Reviewed by Susan Stewart

What is tragic about environmental degradation is not the degradation itself; to frame the ruin of the natural world as “tragedy” implies that intentions by supernatural forces — that is, forces other than human ones — are involved. If we follow such an assumption to its end, there’s little that could have been done, and can be done about the degradation we now witness or ignore. Instead, the worst aspect of this ongoing and deep-rooted sequence of calamities is a lack of self-knowledge on the part of its human protagonists. 
IF ONLY THE MAGICAL ETIOLOGIES of consumerism were true — oranges grow in the produce aisle, milk flows from the dairy case, shirts and shoes emerge online. However, a deeper look into the origins of these products is sure to darken your view. Take, for example, the cell phone. Its battery and other parts have likely been manufactured in the Special Economic Zone of Shenzhen, China, an area once known for its fertile, hilly farmland. The Shenzhen landscape has been bulldozed flat; the rain runs black with acid and, despite recent experiments with electric taxis, and state propaganda promising the greening of the city, it is often not safe to breathe outdoors. 
The air inside the enormous complexes, where cell phones, tablets, and other electronic devices are assembled for a variety of brands — including Apple, Hewlett Packard, Dell, Motorola, and Nokia — likely isn’t any safer. Migrant workers from the countryside reside in company-provided dormitories. Their performance is measured in seconds. The only way they can make a living above a subsistence level is by taking on illegal amounts of overtime. One worker perished of exhaustion after a 34-hour shift. At least 17 workers committed suicide in 2010 and 2011; one, as I write in late July, as recently as a few days ago. China’s overall suicide rate is high compared to other countries, but the factory owners’ decision to string nets around the upper stories of these industrial complexes indicates a different kind of business as usual.
Beyond this grim point of origin, your phone is likely to have a troubled afterlife. Use it in public in confined spaces and you’ll be sure to get attention from other people: you’ll be keeping them distracted when they would like to concentrate and awake when they would like to rest; your conversations at a distance will take precedence over their face-to-face conversations. Even if such “mental pollution” does not trouble you; your physical health will be answering to your phone. 
Researchers at the Swiss Federal Institute of Technology issued a report this spring describing how cell phone signals can disorient bees and may be the primary cause of the widespread catastrophe of colony collapse that has been progressing since the 1970s. Sad for the bees, you might think, and you may even realize it has been a while since you have seen a honeybee. Some might argue that constant non-ionizing radiation next to the brain does not conclusively cause brain cancer or change brain glucose metabolism (counter to a recent announcement from the World Health Organization), but you and your fellow animals nevertheless need to eat to live: honeybees fertilize 70 percent of the 100 crops most often used for human food.
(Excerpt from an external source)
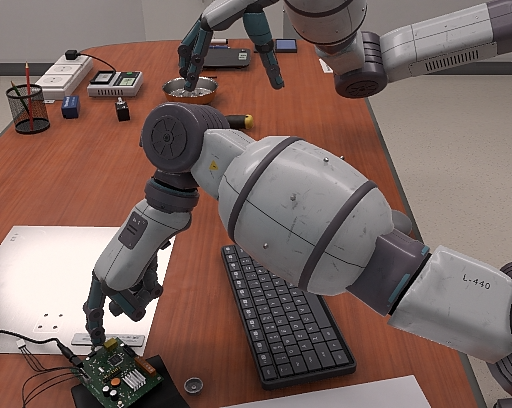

Finally, when a cell phone is traded in for a new one, consider where the plastic, lead, and lithium of the old one will go; someone is going to arrange for the outdated phone’s disposal — you may even yourself take the time to deliver it to a recycling center, but where and how will the recycling come about? If you take your old phone to a responsible organization, you could help reduce the disastrous environmental and human consequences of mining throughout the world; if you let it fall into less scrupulous hands, it may end up dumped in Nigeria or back in China.
Everything comes from somewhere and everything has to go somewhere: the cliché is true, and sounds conscientious, but in fact the vagueness of “somewhere” is part of the problem. What is tragic about environmental degradation is not the degradation itself; to frame the ruin of the natural world as “tragedy” implies that intentions by supernatural forces — that is, forces other than human ones — are involved. If we follow such an assumption to its end, there’s little that could have been done, and can be done about the degradation we now witness or ignore. Instead, the worst aspect of this ongoing and deep-rooted sequence of calamities is a lack of self-knowledge on the part of its human protagonists. 
Michel Serres’s Malfeasance: Appropriation Through Pollution?, a small-format paperback of less than a hundred pages published for the first time in English this year, aims at nothing less than fully to understand and to remedy this lack of self-knowledge. In France, where Malfeasance first appeared in 2008, Serres’s title was Le mal propre: a pun on le malpropre, which, written as one word, means “dishonest” or “despicable.” Separated into two words in his title, the phrase signifies “clean evil.” 

Serres’s groundbreaking, impassioned argument is that our “cleanliness is our dirt”: our desire to possess the world by “cleaning” or claiming it for ourselves and then throwing the consequent dirt and detritus beyond the bounds of what we deem “propre” has brought about, he claims, the ruination of ourselves and our world. He describes how we are severed from the rest of nature to the point that we suffer an accelerating, self-perpetuating, and alienating symbiosis between forms of material pollution — such as industrial waste and toxic dumps — and forms of mental, or metaphysical, pollution — such as the monotony of muzak, the squawking of mandatory televisions in public spaces, and the relentless commands and demands of advertisements in every view. 

If our dependence on cell phones presents a typical instance of the interrelations between material and mental pollution, their use is only a small part of what seems to be our universal and rampant desire to fill our environments with more and more manmade objects and stimuli.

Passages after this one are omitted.